Wer sich mit dem Coronavirus infiziert, soll sich ab Mai eigenverantwortlich isolieren und dann, beginnend nach fünf Tagen, Schnelltests machen, bis sie negativ sind. Foto: imago/Bihlmayerfotografie

Ab jetzt gilt also ein neues Prinzip: Ab dem 1. Mai sollen sich Infizierte eigenverantwortlich isolieren. Die meisten Experten sehen das kritisch.

Infizierten und ihren direkten Kontakten wird künftig nur noch „dringend empfohlen“, sich für fünf Tage zu isolieren, darauf einigte sich Bundesgesundheitsminister Karl Lauterbach (SPD) mit den Gesundheitsministern der Länder am Montag.

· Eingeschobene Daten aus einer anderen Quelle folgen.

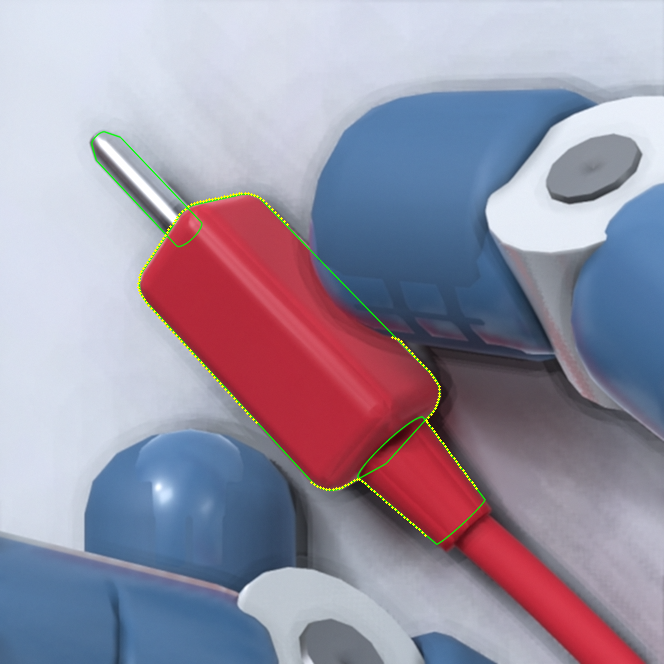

Infektion zu Hause auskurieren

Der Epidemiologe Hajo Zeeb vom Leibniz-Institut für Präventionsforschung und Epidemiologie fordert hingegen eine Beibehaltung der Isolationspflicht von fünf Tagen. „Wenn eine Person Symptome aufweist, dann sollte sie zu Hause die Corona-Infektion aussitzen, anstatt noch mehr Menschen anzustecken“, sagte Zeeb dem Redaktionsnetzwerk Deutschland (RND). Dagegen hält er eine Quarantäne für Kontaktpersonen nicht mehr für notwendig. Mit Blick auf den weiteren Infektionsverlauf äußerte er sich angesichts der Lockerungen besorgt: „Wir müssen davon ausgehen, dass sich das zirkulierende Virus durch den Wegfall der Isolationspflicht weiter ausbreiten wird.“ Ähnliches sagte der Hamburger Virologe Jonas Schmidt-Chanasit im ZDF. Aus virologischer Sicht würde man sich wünschen, dass die Isolationspflicht strenger gehandhabt werde, „aber in so einer Situation spielt eben nicht nur die Virologie eine Rolle“, sondern auch Pragmatismus.

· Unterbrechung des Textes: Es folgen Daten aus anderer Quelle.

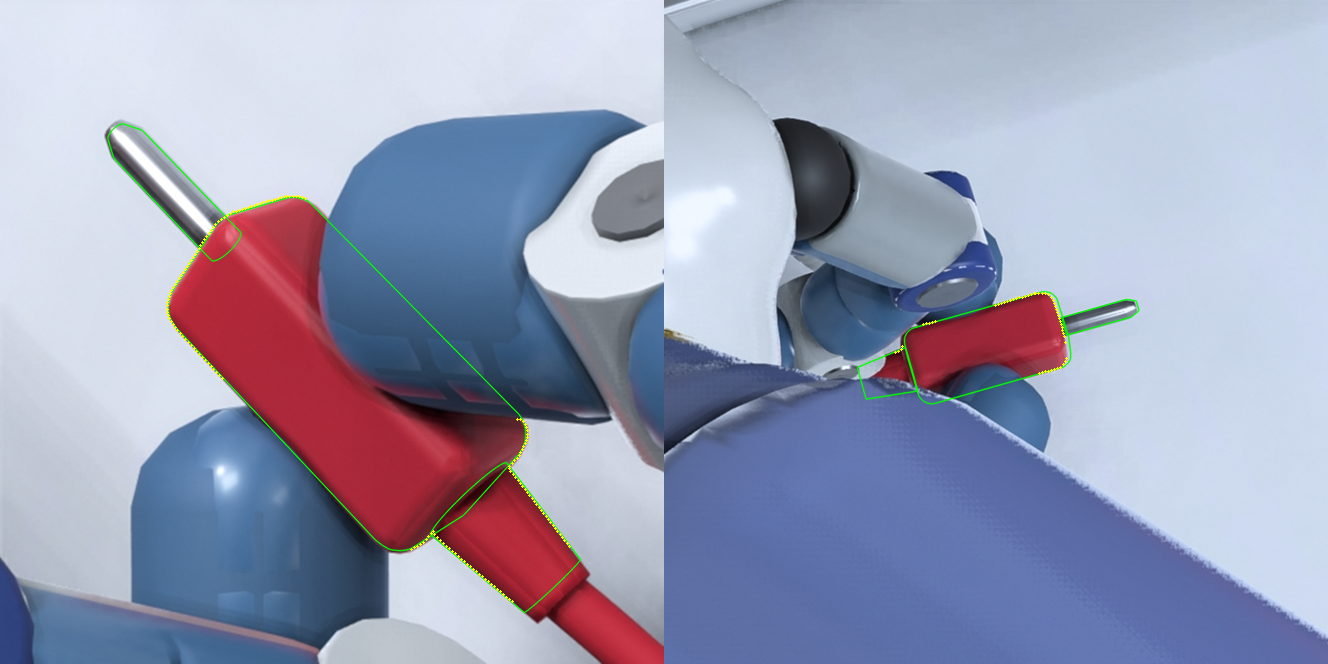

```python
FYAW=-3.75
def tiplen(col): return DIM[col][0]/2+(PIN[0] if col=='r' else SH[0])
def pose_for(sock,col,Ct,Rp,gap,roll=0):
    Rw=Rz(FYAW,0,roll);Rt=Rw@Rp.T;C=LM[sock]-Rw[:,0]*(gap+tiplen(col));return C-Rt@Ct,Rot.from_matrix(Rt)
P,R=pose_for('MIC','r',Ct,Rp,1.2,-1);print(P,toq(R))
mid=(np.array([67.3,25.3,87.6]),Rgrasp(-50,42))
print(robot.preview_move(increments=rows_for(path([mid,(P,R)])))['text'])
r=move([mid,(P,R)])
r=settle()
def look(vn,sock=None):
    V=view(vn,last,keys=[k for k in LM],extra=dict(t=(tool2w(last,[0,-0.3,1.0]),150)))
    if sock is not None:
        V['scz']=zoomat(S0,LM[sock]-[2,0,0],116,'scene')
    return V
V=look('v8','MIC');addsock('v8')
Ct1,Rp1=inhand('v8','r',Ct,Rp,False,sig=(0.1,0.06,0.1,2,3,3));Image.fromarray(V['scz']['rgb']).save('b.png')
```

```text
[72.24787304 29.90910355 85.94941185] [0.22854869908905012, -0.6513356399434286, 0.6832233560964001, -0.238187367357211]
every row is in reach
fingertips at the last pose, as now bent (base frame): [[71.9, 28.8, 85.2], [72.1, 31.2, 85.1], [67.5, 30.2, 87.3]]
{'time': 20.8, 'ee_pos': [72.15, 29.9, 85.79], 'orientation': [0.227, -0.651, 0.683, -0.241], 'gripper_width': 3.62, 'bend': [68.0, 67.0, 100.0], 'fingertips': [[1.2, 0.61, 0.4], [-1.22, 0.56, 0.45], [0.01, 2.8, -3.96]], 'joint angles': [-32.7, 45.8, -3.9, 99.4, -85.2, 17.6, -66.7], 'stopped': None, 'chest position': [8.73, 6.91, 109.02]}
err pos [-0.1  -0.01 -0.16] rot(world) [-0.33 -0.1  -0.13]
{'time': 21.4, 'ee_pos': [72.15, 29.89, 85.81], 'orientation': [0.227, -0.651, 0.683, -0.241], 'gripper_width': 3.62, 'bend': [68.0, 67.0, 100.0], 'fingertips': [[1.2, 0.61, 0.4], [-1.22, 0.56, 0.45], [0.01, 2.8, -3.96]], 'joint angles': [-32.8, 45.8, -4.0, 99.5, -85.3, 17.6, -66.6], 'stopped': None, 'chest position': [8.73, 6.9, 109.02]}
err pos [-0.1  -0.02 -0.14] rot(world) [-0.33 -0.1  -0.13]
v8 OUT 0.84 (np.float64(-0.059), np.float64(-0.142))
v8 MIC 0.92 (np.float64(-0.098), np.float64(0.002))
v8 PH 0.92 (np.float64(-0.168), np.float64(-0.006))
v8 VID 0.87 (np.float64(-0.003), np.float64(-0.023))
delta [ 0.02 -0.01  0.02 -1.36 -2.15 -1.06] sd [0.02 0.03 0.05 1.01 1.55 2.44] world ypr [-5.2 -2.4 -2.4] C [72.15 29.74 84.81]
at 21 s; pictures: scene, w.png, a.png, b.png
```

Impfpflicht trotz Quarantäne-Aufhebung?

Dass die geplante Aufhebung „durchaus umstritten“ sei, findet auch der Virologe Alexander Kekulé. Der Vorschlag habe zudem Auswirkungen auf die Sinnhaftigkeit einer Impfpflicht ab 50 Jahre, über die am Donnerstag im Bundestag neben anderen Entwürfen zur Impfpflicht abgestimmt werden soll. Werden infizierte Personen nicht mehr zu einer Isolation verpflichtet, „dann kann man doch nicht eine Präventivmaßnahme wie die Impfung verpflichtend machen“, sagte Kekulé im Deutschlandfunk.

Risikogruppen brauchen Schutz

Der Tübinger Epidemiologe Martin Eichner steht einem Rückkehr zur Normalität prinzipiell offen gegenüber und rät gleichzeitig: „Trotz Normalität sollten wir weiter Rücksicht nehmen.“ Insbesondere Angehörige und Bekannte, die bei einer Infektion schwer erkranken könnten, sollten bewusst geschützt werden. Um ebendiese Personen sorgt sich der Vorstand der Deutschen Stiftung Patientenschutz, Eugen Brysch: „Für die Hochrisikogruppe wird es immer gefährlicher. Diese Menschen leben mitten unter uns“, sagte Brysch dem RND. Anja Piel, Vorstandsmitglied des Deutschen Gewerkschaftsbunds, kritisierte am Wochenende, Risikogruppen „könnten sich beim Einkauf im Supermarkt dann nicht einmal darauf verlassen, dass sich keine nachweislich Corona-Infizierten im Laden befinden“.